Breckinridge’s mother disapproved of her cousin Sophonisba Breckinridge’s going to college and starting a career. She helped ensure her daughter followed a more traditional path. Breckinridge was married in 1904 to a lawyer, Henry Ruffner Morrison, of Hot Springs, Arkansas. He died only two years later; the couple had no children. Following his death, Breckinridge entered a nursing class at New York City’s St. Luke’s Hospital. She remained there three years, taking a degree in nursing in 1910 before returning to the South. In 1912 she married Richard Ryan Thompson, a Kentucky native who was serving as the president of Crescent College and Conservatory in Eureka Springs, Arkansas. The couple had two children. Their daughter, Polly, was born prematurely in 1916 and died when only six hours old. Two years later, their beloved four-year-old boy, Clifford Breckinridge (“Breckie”) Thompson, died suddenly of appendicitis.
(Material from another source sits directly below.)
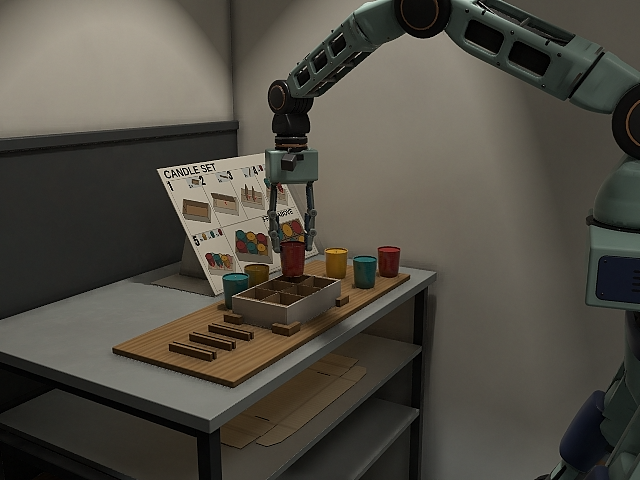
Breckinridge's husband was unfaithful; they were divorced in 1920 and Breckinridge resumed the use of her birth name.

Nursing

Breckinridge turned to nursing to overcome the travails of her children’s deaths and her divorce, joining the American Committee for Devastated France. While in Europe she met French and British nurse-midwives and realized that people with their training could meet the healthcare needs of rural America’s mothers and babies. A deeply religious woman, Breckinridge considered this path to be her life’s calling.

Since no midwifery course was then offered in the United States Breckinridge returned to England to receive the training she needed at the British Hospital for Mothers and Babies. She was then certified by the Central Midwives Board. She returned to the United States in 1925 and on May 28 of that year founded the Kentucky Committee for Mothers and Babies, which soon became the Frontier Nursing Service.

Breckinridge had a large log house, called the Big House, built in Wendover, Kentucky to serve as her home and the Frontier Nursing Service headquarters. In 1939 she started her own midwifery school. There, Breckinridge conducted Sunday afternoon services using the Episcopal prayer book. In 1952 she completed her memoir "Wide Neighborhoods" which is still available from the University of Kentucky Press.

She continued to lead the Frontier Nursing Service until her death in 1965.

Honors

In 1998, she was honored by the United States Postal Service with a 77¢ Great Americans series postage stamp.